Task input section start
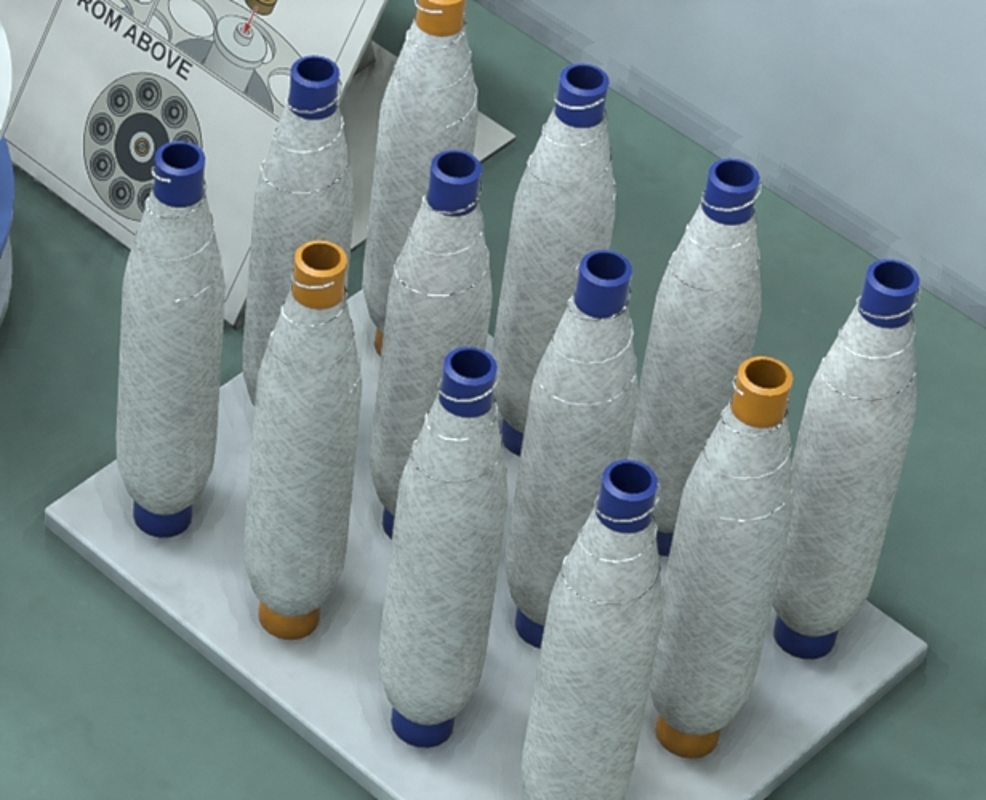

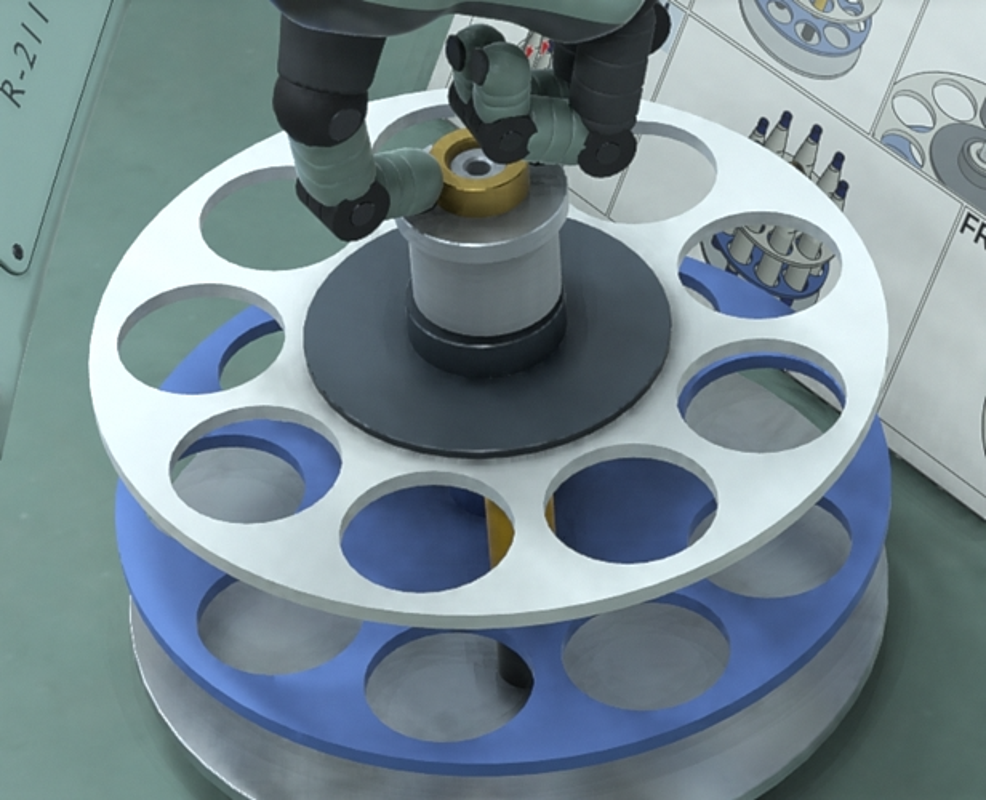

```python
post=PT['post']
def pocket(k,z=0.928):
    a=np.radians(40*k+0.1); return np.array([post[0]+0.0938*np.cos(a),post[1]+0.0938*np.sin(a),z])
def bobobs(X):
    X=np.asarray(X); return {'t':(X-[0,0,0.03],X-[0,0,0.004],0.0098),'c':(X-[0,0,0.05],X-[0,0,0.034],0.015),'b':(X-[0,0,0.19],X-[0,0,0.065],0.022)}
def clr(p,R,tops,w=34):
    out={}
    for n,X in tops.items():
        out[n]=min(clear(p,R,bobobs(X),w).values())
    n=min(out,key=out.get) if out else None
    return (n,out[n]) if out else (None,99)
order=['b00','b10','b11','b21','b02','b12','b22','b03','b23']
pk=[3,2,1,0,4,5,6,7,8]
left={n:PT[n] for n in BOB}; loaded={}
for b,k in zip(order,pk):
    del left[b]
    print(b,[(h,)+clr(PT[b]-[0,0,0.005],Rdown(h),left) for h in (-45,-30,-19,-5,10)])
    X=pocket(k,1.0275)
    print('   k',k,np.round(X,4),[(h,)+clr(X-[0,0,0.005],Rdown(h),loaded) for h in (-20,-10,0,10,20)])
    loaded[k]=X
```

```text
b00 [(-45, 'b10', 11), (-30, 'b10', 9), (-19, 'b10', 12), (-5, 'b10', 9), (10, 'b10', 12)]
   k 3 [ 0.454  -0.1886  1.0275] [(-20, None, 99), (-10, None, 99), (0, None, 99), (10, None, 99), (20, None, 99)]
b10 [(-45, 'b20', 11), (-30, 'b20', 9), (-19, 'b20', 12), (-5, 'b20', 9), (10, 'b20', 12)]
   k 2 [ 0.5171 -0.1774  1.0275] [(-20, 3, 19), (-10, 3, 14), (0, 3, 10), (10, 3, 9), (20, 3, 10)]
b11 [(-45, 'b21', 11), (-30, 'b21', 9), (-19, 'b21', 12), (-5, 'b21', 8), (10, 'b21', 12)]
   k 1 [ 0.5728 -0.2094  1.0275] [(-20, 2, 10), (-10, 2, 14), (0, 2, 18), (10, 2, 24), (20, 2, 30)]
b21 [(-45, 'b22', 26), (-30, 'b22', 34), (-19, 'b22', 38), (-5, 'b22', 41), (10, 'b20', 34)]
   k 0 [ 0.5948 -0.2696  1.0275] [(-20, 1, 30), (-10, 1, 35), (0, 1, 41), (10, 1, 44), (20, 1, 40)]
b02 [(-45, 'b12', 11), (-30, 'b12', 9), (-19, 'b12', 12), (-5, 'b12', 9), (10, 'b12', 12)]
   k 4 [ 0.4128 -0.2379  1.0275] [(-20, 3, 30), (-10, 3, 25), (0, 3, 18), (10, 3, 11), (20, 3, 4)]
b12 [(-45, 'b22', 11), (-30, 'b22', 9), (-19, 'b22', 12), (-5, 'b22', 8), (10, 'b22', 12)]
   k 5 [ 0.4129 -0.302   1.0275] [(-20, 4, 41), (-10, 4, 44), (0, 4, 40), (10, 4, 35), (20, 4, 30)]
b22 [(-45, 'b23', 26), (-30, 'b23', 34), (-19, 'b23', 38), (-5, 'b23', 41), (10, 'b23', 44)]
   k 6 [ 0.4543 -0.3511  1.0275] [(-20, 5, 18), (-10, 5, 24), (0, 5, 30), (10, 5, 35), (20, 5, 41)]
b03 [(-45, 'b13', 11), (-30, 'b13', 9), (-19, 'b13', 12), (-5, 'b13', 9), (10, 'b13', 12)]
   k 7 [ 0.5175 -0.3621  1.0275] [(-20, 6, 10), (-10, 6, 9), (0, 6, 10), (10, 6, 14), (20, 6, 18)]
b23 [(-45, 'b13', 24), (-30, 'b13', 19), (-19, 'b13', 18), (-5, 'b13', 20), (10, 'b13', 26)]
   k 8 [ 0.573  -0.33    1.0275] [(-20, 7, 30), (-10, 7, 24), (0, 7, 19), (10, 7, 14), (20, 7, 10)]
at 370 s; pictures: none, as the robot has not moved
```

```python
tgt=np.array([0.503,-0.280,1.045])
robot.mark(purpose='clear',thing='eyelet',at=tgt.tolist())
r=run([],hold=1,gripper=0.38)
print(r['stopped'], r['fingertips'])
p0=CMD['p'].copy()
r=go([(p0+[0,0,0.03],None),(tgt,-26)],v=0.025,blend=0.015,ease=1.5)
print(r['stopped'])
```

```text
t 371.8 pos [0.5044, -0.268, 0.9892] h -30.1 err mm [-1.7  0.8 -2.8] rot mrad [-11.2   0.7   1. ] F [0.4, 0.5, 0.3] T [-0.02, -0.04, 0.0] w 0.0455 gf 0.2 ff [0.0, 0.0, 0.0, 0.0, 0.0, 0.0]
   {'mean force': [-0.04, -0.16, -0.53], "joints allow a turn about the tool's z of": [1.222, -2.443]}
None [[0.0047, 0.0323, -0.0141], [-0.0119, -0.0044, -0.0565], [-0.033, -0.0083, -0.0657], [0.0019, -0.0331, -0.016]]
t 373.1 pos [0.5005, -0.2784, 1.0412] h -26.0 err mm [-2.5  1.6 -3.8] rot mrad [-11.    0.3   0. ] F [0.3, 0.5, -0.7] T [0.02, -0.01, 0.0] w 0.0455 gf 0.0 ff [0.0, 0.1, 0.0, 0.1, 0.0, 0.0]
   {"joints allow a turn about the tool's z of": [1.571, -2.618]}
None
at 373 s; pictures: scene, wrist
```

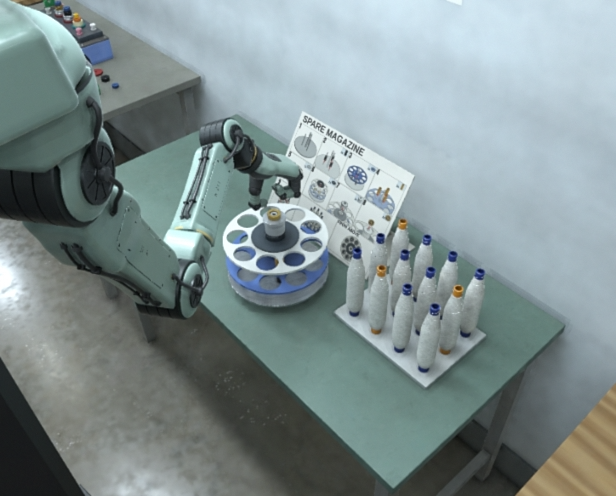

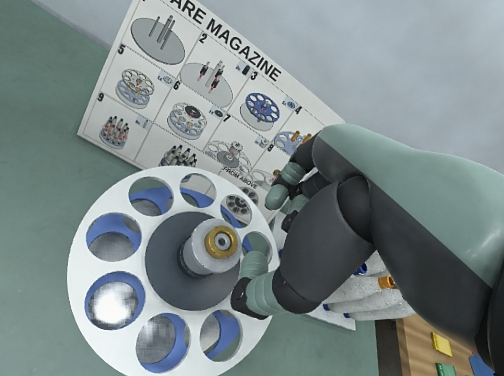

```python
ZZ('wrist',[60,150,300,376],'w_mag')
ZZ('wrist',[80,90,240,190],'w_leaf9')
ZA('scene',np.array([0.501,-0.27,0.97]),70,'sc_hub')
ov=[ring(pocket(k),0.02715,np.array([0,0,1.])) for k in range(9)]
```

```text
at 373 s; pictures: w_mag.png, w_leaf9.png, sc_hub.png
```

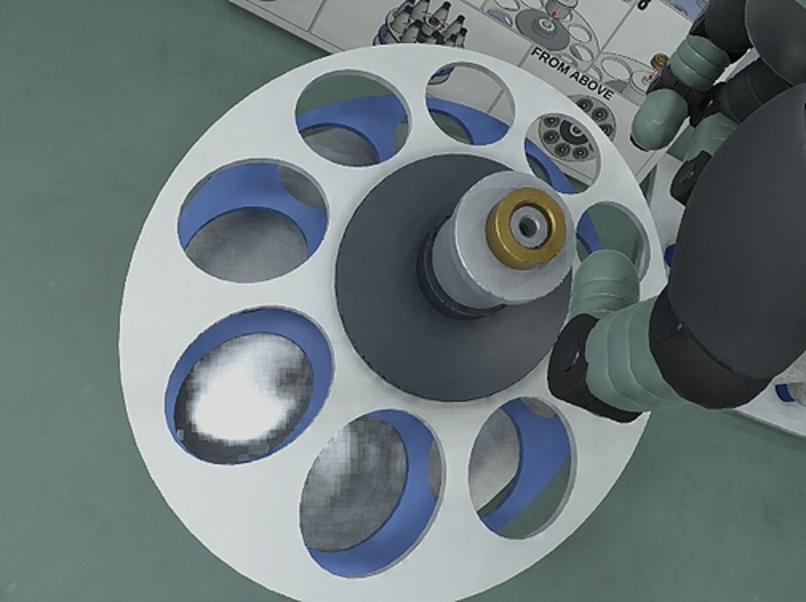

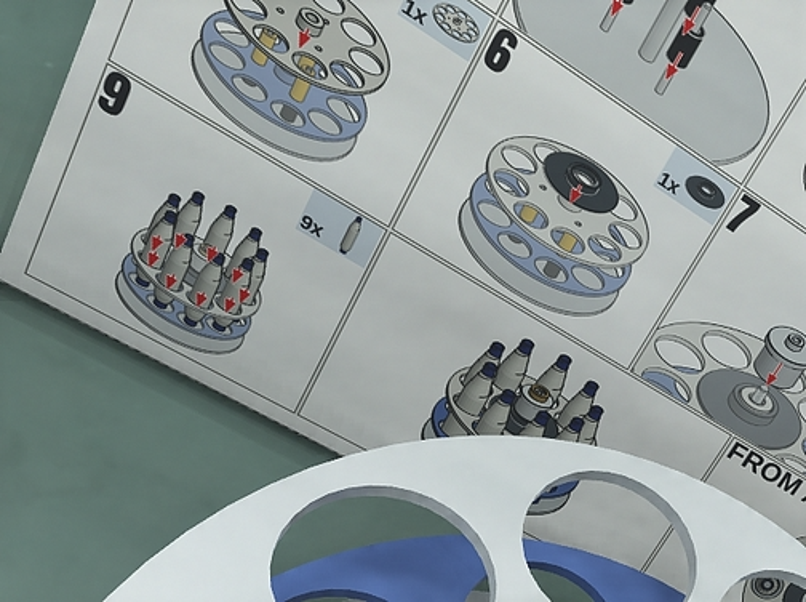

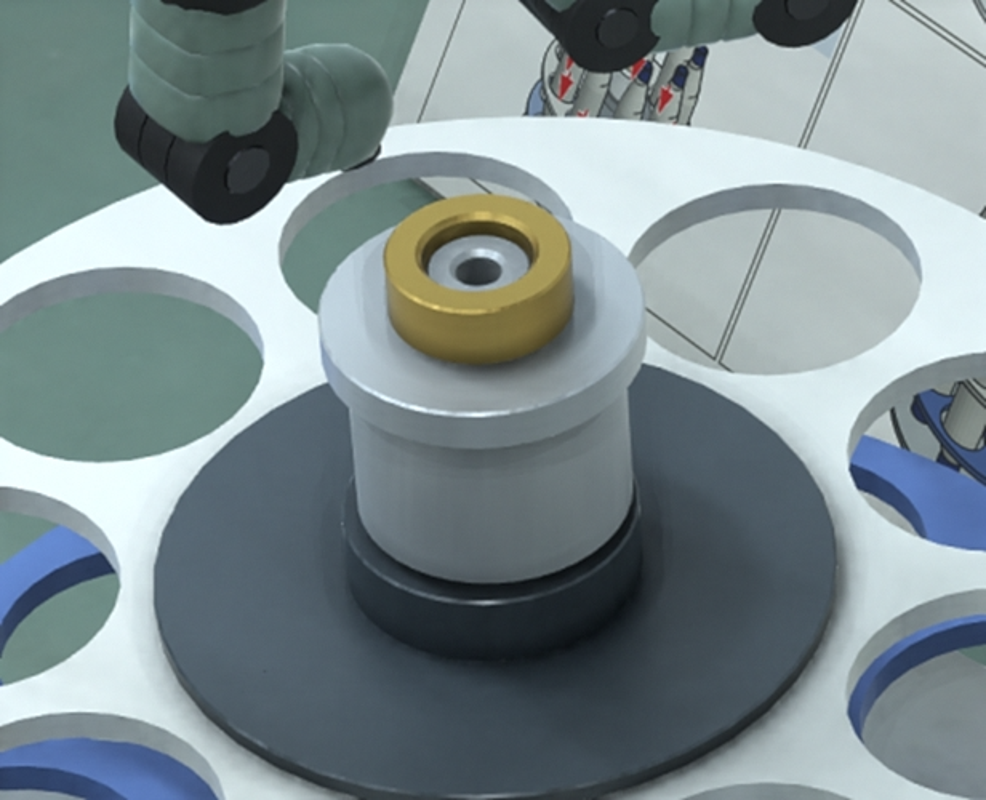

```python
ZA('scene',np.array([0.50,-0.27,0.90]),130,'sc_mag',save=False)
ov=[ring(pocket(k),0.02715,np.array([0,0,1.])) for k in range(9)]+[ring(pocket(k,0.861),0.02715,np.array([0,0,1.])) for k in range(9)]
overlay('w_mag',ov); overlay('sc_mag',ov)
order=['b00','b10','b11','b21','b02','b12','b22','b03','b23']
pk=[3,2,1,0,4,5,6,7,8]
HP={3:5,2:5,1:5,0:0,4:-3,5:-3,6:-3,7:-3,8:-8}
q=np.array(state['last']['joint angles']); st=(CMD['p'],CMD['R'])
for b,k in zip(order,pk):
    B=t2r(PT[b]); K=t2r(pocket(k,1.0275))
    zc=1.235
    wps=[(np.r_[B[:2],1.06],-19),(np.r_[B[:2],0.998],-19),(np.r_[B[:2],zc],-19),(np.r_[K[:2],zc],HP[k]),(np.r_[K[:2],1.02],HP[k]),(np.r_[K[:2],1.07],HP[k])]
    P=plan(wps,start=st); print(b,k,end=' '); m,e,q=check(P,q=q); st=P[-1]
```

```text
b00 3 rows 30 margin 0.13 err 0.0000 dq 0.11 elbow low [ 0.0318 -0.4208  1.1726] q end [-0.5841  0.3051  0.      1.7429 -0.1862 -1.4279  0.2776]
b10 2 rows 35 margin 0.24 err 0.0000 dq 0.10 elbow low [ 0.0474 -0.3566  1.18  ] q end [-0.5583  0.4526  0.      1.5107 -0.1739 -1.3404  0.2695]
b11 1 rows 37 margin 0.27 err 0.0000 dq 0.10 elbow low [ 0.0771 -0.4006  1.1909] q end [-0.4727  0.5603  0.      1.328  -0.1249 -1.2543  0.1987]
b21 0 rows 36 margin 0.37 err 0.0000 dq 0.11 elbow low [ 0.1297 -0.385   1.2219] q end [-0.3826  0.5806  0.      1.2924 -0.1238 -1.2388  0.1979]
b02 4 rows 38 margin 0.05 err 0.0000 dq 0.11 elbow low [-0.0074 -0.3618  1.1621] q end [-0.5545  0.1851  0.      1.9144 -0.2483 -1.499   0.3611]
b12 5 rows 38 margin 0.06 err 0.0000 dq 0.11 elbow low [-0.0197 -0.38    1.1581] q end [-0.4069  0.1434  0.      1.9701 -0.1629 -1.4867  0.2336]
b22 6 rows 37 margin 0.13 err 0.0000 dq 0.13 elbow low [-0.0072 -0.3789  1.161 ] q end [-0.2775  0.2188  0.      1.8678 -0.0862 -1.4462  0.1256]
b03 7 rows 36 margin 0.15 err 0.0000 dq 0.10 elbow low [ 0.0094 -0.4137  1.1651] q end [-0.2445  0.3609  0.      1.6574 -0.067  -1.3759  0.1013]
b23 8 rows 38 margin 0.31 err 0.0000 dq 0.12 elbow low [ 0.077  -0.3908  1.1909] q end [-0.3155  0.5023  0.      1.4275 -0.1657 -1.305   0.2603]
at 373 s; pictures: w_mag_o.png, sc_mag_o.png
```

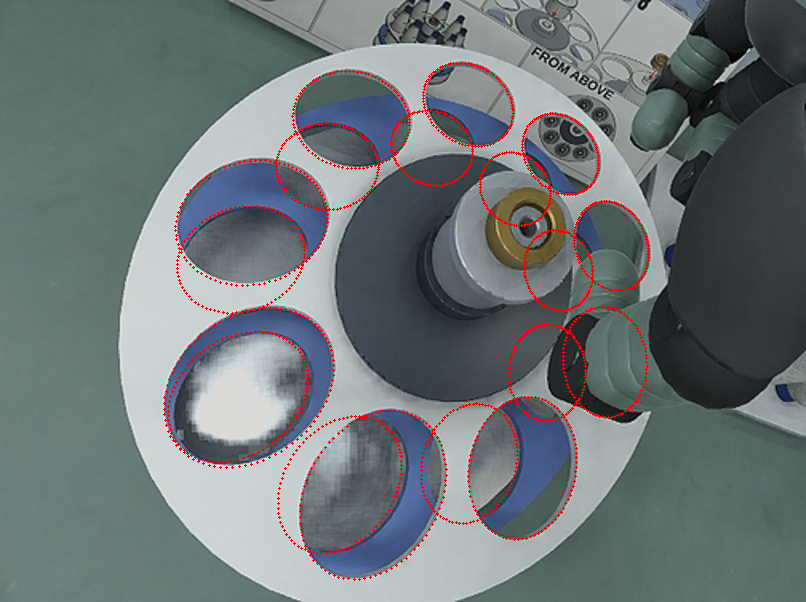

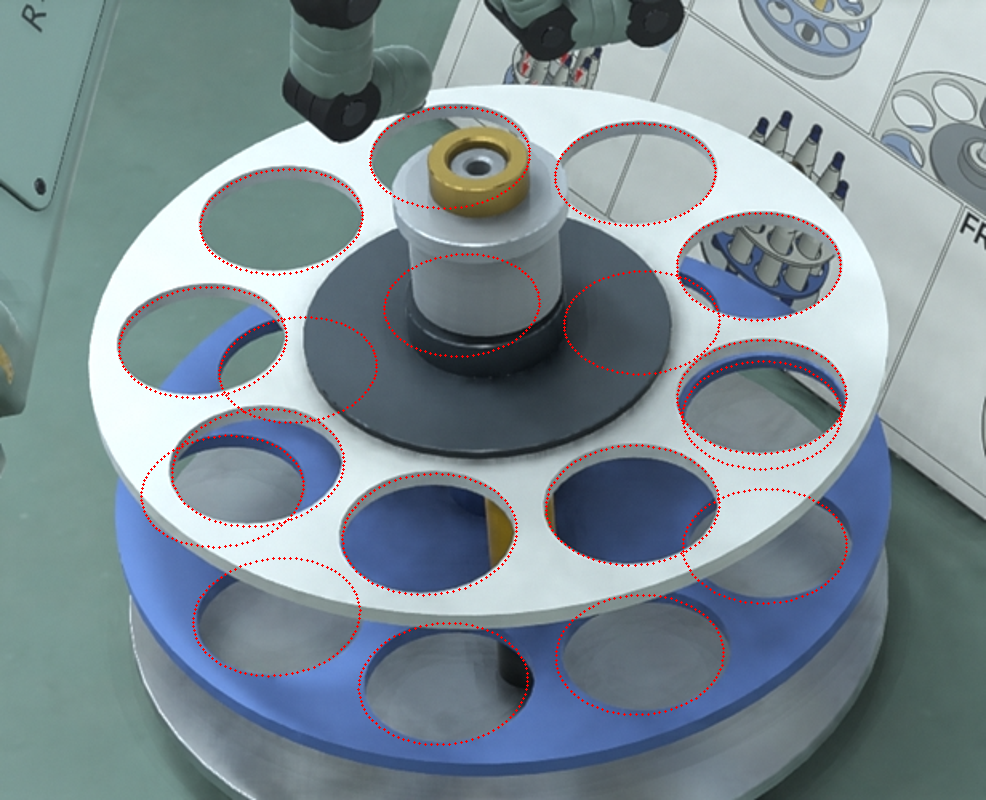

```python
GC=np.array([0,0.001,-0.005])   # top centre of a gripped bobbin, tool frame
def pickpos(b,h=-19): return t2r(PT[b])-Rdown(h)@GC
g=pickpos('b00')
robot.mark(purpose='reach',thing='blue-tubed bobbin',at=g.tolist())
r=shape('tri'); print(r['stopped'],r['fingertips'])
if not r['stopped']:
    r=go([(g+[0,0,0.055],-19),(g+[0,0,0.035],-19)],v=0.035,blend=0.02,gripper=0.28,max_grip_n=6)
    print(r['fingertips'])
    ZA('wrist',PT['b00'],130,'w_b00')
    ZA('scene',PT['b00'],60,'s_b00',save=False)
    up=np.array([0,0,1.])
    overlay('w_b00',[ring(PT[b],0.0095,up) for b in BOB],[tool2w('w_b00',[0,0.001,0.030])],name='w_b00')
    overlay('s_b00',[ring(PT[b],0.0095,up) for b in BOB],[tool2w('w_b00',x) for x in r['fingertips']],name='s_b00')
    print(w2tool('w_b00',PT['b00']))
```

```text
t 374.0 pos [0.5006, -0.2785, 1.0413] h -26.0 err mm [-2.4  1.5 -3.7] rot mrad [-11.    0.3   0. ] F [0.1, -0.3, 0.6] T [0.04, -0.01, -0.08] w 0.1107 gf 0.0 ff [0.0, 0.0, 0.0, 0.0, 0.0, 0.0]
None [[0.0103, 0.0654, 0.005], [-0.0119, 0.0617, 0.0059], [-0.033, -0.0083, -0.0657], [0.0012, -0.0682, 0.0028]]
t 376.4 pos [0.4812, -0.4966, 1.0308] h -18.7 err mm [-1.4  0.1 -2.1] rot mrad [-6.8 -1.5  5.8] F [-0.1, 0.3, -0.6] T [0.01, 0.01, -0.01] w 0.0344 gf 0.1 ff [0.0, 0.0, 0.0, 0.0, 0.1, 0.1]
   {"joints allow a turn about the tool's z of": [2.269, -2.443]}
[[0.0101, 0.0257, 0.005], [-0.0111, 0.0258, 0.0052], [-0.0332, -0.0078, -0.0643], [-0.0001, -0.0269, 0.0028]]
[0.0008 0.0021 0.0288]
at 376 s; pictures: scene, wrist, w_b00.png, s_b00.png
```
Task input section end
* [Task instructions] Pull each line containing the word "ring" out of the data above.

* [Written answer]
ov=[ring(pocket(k),0.02715,np.array([0,0,1.])) for k in range(9)]
ov=[ring(pocket(k),0.02715,np.array([0,0,1.])) for k in range(9)]+[ring(pocket(k,0.861),0.02715,np.array([0,0,1.])) for k in range(9)]
    overlay('w_b00',[ring(PT[b],0.0095,up) for b in BOB],[tool2w('w_b00',[0,0.001,0.030])],name='w_b00')
    overlay('s_b00',[ring(PT[b],0.0095,up) for b in BOB],[tool2w('w_b00',x) for x in r['fingertips']],name='s_b00')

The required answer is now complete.